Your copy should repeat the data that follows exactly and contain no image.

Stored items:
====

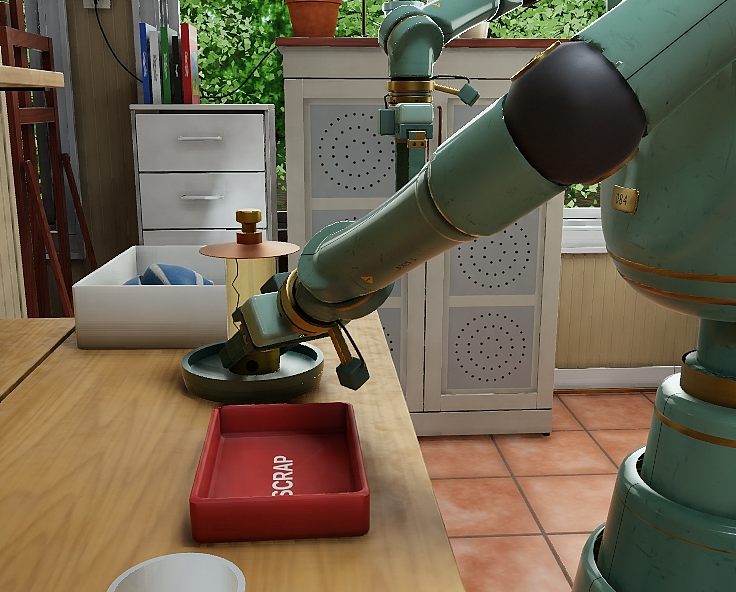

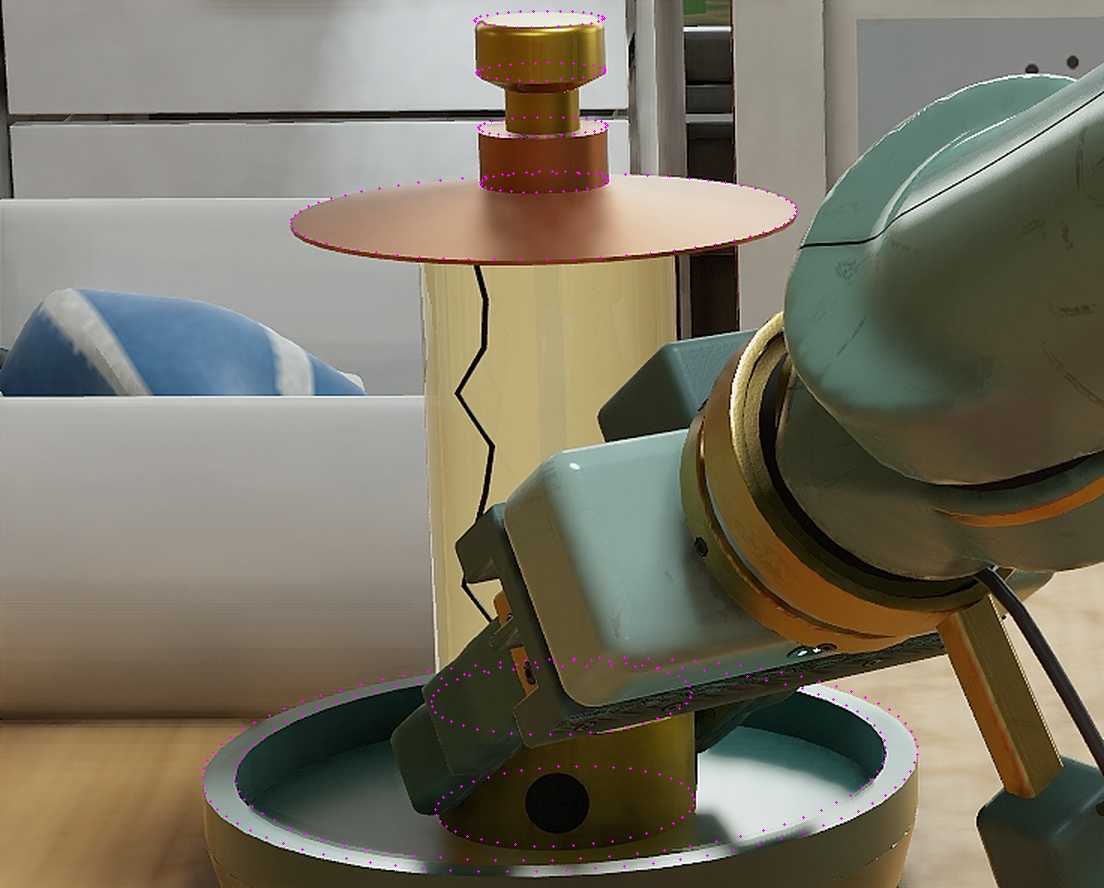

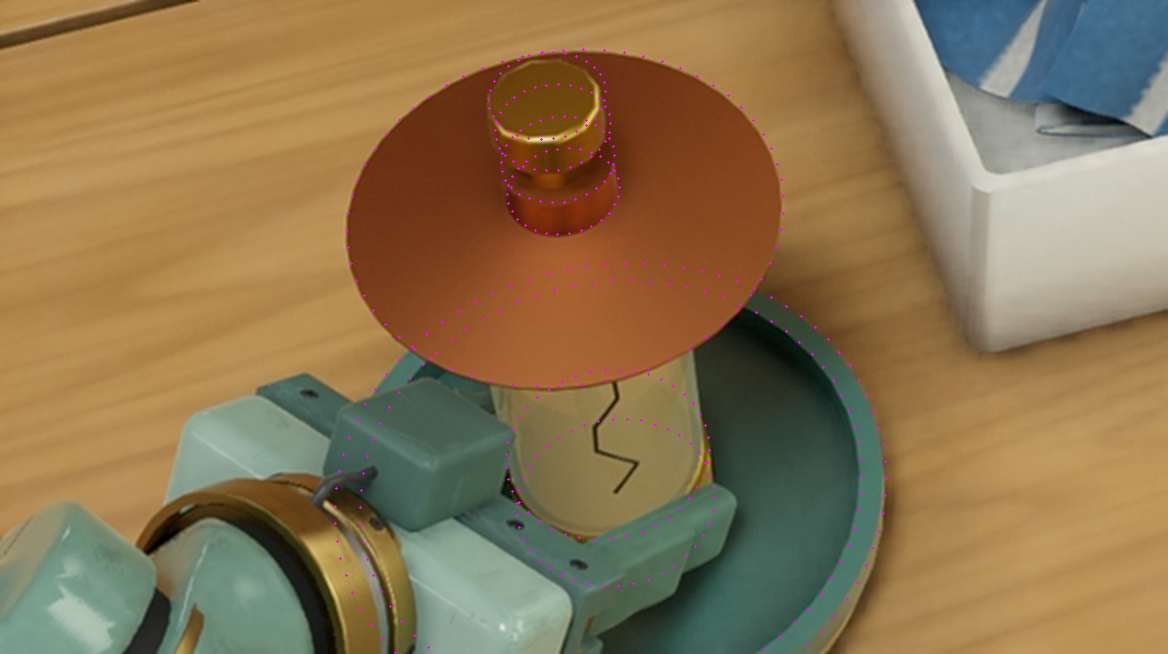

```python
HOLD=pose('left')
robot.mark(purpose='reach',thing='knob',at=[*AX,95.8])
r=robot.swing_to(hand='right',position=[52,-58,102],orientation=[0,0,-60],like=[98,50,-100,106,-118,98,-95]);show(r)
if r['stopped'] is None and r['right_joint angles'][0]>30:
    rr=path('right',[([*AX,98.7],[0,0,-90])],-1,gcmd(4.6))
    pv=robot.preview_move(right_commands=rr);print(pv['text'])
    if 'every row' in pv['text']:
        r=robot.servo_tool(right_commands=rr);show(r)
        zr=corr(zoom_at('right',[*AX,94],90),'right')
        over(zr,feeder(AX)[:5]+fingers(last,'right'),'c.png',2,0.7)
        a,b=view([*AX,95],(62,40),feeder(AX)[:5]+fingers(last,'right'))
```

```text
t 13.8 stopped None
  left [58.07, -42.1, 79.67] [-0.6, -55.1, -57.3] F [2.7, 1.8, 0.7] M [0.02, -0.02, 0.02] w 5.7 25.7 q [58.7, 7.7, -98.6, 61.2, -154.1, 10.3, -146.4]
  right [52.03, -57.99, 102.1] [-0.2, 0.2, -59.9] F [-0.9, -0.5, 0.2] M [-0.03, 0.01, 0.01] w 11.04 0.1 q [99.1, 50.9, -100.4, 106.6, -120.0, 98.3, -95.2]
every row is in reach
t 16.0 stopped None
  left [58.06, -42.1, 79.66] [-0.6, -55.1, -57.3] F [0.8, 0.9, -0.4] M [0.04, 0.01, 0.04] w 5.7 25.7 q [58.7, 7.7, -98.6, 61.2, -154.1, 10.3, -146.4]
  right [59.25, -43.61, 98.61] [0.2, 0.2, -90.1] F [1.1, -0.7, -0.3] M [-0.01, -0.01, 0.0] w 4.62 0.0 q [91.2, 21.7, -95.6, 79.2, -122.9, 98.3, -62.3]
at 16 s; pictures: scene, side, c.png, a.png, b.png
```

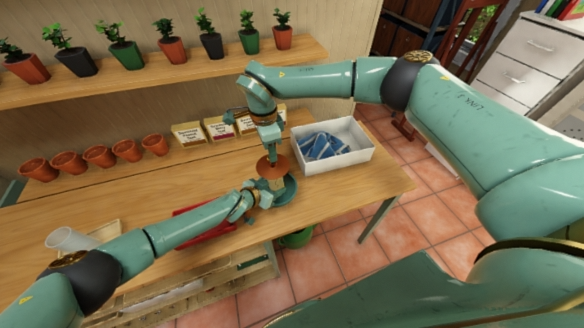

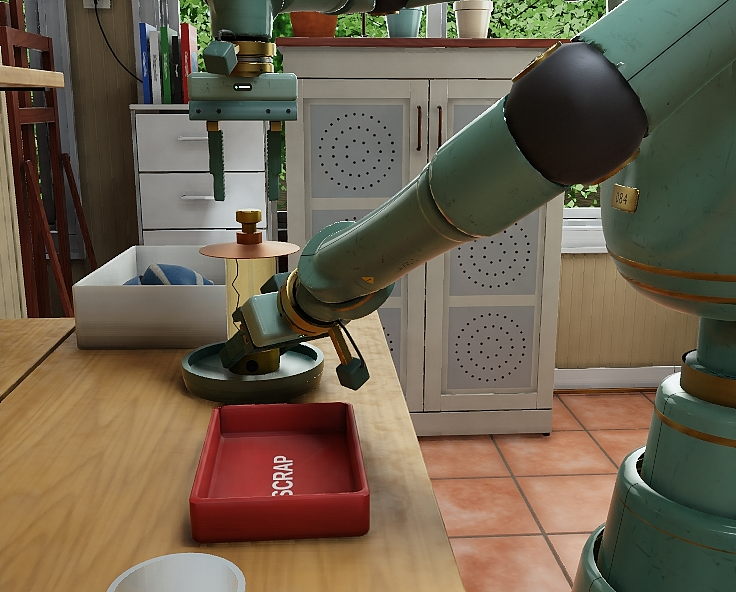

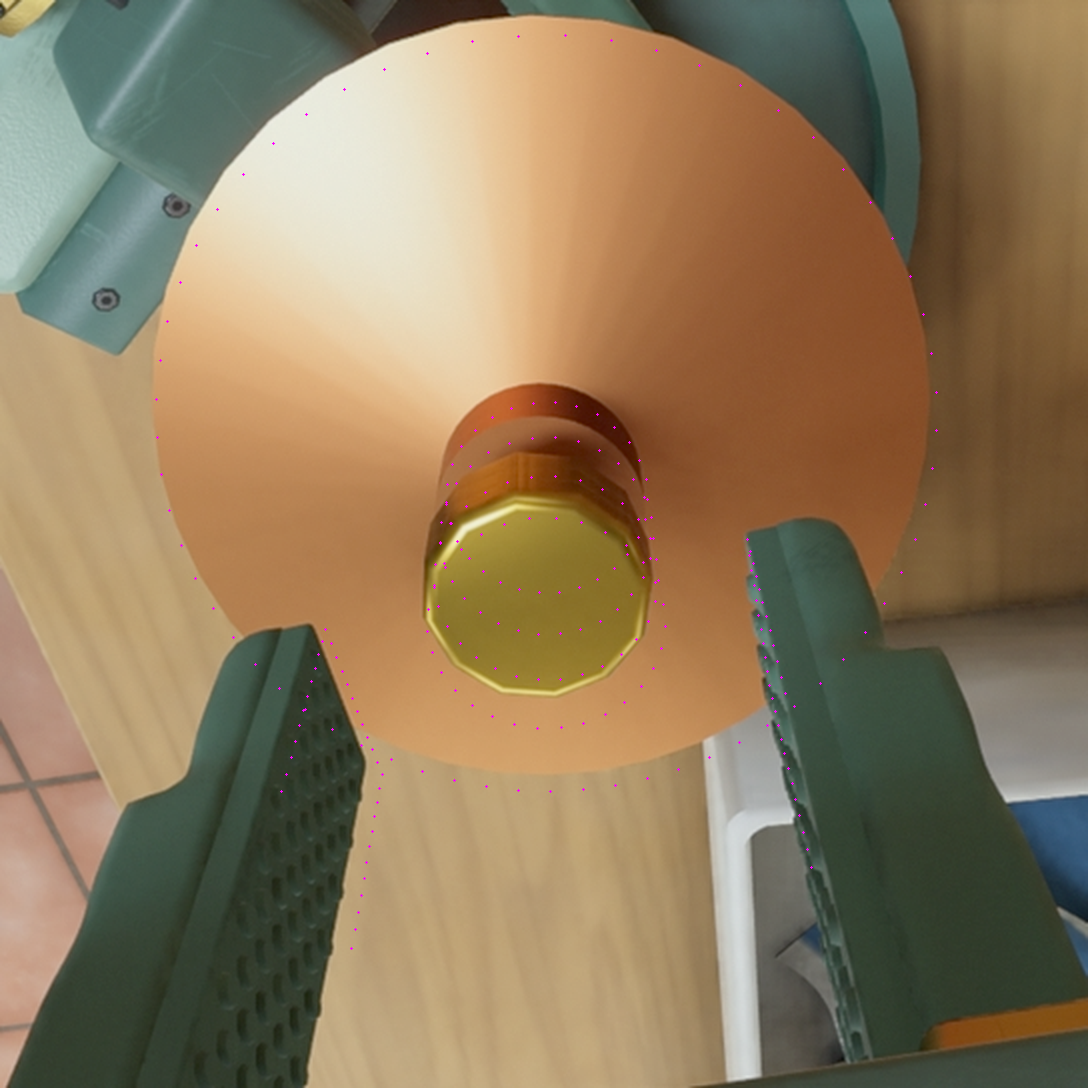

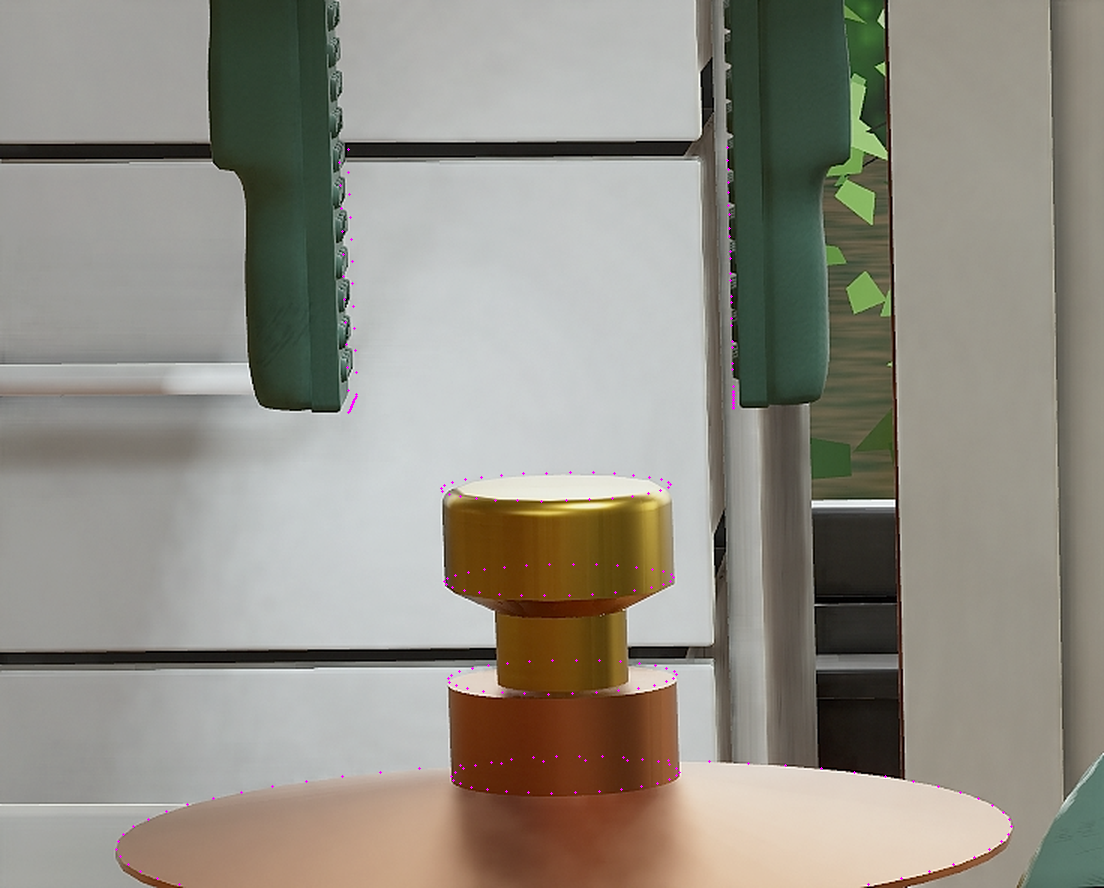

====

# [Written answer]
```python
HOLD=pose('left')
robot.mark(purpose='reach',thing='knob',at=[*AX,95.8])
r=robot.swing_to(hand='right',position=[52,-58,102],orientation=[0,0,-60],like=[98,50,-100,106,-118,98,-95]);show(r)
if r['stopped'] is None and r['right_joint angles'][0]>30:
    rr=path('right',[([*AX,98.7],[0,0,-90])],-1,gcmd(4.6))
    pv=robot.preview_move(right_commands=rr);print(pv['text'])
    if 'every row' in pv['text']:
        r=robot.servo_tool(right_commands=rr);show(r)
        zr=corr(zoom_at('right',[*AX,94],90),'right')
        over(zr,feeder(AX)[:5]+fingers(last,'right'),'c.png',2,0.7)
        a,b=view([*AX,95],(62,40),feeder(AX)[:5]+fingers(last,'right'))
```

```text
t 13.8 stopped None
  left [58.07, -42.1, 79.67] [-0.6, -55.1, -57.3] F [2.7, 1.8, 0.7] M [0.02, -0.02, 0.02] w 5.7 25.7 q [58.7, 7.7, -98.6, 61.2, -154.1, 10.3, -146.4]
  right [52.03, -57.99, 102.1] [-0.2, 0.2, -59.9] F [-0.9, -0.5, 0.2] M [-0.03, 0.01, 0.01] w 11.04 0.1 q [99.1, 50.9, -100.4, 106.6, -120.0, 98.3, -95.2]
every row is in reach
t 16.0 stopped None
  left [58.06, -42.1, 79.66] [-0.6, -55.1, -57.3] F [0.8, 0.9, -0.4] M [0.04, 0.01, 0.04] w 5.7 25.7 q [58.7, 7.7, -98.6, 61.2, -154.1, 10.3, -146.4]
  right [59.25, -43.61, 98.61] [0.2, 0.2, -90.1] F [1.1, -0.7, -0.3] M [-0.01, -0.01, 0.0] w 4.62 0.0 q [91.2, 21.7, -95.6, 79.2, -122.9, 98.3, -62.3]
at 16 s; pictures: scene, side, c.png, a.png, b.png
```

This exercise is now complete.